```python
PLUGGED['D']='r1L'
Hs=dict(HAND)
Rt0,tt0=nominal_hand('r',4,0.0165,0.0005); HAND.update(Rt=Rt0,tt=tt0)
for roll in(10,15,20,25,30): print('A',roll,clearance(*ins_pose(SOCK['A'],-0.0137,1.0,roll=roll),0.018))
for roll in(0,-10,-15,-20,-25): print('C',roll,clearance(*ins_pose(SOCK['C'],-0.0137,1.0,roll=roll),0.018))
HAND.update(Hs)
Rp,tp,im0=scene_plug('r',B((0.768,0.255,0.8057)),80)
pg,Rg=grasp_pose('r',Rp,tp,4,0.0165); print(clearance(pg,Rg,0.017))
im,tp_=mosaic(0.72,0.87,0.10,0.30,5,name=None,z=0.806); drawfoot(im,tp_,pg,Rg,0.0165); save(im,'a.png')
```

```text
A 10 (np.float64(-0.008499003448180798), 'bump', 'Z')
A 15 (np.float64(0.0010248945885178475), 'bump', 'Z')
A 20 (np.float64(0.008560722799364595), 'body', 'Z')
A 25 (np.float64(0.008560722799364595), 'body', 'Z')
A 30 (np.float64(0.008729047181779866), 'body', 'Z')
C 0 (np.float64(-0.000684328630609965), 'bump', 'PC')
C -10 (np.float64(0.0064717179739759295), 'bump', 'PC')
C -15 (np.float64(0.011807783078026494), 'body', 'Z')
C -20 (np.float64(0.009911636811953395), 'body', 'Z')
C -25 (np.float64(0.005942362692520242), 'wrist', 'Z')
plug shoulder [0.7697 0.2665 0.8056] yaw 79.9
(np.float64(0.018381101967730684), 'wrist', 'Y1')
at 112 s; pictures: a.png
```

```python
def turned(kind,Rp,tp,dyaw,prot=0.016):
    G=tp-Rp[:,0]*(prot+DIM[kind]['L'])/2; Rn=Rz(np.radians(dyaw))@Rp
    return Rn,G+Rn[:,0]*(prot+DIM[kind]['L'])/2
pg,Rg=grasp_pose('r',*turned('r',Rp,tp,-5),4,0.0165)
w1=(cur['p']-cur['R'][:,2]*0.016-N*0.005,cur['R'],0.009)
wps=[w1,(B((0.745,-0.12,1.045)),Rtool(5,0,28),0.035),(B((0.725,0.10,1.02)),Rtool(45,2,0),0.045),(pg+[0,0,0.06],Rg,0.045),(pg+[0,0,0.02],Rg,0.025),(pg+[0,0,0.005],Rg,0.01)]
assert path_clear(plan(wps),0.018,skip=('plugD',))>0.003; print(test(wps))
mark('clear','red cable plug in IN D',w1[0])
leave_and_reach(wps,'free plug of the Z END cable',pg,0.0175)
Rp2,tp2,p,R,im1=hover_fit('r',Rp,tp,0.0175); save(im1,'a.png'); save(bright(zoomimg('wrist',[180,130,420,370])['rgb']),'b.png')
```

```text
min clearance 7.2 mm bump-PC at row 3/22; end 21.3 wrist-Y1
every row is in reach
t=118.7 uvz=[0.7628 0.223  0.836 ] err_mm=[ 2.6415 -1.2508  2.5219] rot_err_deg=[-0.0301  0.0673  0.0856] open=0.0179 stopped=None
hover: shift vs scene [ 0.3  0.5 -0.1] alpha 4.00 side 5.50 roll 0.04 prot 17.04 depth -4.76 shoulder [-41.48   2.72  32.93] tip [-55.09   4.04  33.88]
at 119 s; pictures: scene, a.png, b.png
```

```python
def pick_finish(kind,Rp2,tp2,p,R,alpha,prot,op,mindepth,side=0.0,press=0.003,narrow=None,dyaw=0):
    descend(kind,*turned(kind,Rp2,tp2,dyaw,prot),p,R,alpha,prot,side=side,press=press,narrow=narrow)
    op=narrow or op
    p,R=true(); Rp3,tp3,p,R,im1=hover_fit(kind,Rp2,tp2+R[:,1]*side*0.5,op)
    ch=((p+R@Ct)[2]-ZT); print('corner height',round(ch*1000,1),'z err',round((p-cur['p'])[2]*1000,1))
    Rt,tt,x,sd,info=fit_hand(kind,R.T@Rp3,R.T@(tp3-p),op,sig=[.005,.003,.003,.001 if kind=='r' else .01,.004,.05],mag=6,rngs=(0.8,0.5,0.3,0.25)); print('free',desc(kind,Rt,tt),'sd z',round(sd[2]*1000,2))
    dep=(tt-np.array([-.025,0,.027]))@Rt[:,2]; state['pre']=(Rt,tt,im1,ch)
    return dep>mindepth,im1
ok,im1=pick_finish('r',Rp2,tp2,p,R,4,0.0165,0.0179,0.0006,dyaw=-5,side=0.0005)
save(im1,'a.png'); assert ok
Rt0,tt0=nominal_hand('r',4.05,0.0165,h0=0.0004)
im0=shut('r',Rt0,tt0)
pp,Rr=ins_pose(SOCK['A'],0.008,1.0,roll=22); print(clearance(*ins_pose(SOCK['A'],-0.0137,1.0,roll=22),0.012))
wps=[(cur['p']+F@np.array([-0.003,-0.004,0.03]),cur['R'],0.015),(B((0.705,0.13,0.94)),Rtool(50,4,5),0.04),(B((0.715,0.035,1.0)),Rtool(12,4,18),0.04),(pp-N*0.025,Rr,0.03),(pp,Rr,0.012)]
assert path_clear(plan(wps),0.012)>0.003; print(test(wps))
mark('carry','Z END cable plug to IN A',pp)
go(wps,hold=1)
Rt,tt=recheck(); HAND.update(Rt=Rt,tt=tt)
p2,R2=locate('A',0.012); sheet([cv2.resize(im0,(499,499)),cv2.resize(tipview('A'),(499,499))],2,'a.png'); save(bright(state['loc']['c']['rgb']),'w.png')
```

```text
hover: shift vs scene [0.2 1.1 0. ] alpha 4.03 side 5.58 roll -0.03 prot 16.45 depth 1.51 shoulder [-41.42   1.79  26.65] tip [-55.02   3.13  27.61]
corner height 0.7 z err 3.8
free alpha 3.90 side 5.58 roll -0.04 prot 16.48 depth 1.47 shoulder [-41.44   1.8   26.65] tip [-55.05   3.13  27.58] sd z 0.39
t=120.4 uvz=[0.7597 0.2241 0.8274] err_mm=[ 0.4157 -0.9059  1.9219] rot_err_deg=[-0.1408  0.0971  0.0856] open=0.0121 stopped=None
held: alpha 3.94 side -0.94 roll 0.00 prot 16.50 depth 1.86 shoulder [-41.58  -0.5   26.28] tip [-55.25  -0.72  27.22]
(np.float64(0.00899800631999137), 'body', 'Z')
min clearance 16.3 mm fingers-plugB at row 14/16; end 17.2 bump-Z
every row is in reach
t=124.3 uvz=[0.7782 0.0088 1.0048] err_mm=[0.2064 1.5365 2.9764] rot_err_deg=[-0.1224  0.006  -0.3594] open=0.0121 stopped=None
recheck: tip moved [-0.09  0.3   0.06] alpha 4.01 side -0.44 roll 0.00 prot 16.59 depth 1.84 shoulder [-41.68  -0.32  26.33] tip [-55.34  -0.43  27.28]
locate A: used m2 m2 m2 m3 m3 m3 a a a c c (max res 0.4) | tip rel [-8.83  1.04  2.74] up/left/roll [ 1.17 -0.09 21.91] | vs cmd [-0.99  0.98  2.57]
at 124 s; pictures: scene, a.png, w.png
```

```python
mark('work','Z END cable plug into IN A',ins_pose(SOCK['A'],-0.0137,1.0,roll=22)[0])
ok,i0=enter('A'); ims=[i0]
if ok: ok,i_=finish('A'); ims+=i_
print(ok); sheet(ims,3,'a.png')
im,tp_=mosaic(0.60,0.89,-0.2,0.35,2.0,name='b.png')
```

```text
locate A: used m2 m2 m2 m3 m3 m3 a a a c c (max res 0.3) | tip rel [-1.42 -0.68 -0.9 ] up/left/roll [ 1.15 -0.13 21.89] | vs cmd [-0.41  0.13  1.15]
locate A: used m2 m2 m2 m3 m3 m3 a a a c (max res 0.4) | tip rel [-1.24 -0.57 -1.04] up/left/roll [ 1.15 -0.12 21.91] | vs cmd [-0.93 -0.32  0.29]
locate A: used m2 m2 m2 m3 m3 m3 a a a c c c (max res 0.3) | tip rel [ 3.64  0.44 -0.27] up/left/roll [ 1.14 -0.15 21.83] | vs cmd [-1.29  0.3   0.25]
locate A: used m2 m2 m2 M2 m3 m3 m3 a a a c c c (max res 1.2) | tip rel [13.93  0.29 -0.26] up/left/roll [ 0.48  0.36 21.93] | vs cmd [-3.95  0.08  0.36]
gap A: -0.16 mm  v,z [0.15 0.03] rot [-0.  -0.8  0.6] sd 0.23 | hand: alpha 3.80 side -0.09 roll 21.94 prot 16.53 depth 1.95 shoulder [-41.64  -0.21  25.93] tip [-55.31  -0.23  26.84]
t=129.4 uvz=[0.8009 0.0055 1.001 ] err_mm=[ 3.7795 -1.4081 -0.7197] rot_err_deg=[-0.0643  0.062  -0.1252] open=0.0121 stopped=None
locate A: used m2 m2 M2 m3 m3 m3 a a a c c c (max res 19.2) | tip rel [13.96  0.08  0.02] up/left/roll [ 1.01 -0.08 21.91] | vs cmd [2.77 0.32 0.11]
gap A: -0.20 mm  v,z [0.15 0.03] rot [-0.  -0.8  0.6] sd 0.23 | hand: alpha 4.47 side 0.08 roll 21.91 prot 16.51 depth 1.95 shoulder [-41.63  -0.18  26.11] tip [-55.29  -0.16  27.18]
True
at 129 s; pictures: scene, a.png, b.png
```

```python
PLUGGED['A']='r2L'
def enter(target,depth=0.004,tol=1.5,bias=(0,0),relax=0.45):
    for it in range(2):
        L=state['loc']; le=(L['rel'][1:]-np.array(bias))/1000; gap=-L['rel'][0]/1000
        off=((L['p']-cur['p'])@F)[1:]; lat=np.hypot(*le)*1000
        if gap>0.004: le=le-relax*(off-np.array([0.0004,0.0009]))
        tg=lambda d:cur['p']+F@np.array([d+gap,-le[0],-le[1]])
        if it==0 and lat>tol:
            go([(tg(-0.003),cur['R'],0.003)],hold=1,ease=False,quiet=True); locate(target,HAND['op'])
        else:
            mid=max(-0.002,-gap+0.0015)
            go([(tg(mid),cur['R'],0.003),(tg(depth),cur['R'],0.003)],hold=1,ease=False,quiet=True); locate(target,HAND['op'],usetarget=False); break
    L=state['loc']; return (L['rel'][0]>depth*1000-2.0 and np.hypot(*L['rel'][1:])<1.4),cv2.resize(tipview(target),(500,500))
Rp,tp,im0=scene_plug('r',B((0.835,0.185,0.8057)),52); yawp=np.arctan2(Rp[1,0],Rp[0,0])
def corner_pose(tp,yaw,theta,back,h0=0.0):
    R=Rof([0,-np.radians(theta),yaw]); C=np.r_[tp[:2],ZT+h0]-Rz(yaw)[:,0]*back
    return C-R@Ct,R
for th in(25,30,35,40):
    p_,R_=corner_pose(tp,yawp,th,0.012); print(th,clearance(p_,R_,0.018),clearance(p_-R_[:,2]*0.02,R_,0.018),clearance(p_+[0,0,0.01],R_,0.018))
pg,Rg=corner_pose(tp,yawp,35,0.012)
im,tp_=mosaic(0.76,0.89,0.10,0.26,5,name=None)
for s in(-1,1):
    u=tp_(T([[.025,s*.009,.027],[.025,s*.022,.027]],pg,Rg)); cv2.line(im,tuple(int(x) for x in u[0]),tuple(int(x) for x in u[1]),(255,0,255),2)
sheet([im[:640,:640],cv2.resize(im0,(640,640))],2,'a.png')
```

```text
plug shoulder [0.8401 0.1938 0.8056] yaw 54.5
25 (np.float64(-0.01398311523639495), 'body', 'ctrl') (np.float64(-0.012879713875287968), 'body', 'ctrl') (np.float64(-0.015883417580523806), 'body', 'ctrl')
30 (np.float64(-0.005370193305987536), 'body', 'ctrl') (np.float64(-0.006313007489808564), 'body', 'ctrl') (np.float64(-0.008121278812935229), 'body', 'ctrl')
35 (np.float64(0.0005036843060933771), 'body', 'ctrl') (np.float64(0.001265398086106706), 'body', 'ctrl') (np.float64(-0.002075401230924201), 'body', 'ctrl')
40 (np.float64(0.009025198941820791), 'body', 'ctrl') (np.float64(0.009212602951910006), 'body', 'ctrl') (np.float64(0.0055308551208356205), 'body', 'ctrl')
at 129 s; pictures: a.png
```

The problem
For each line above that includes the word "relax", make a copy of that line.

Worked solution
def enter(target,depth=0.004,tol=1.5,bias=(0,0),relax=0.45):
        if gap>0.004: le=le-relax*(off-np.array([0.0004,0.0009]))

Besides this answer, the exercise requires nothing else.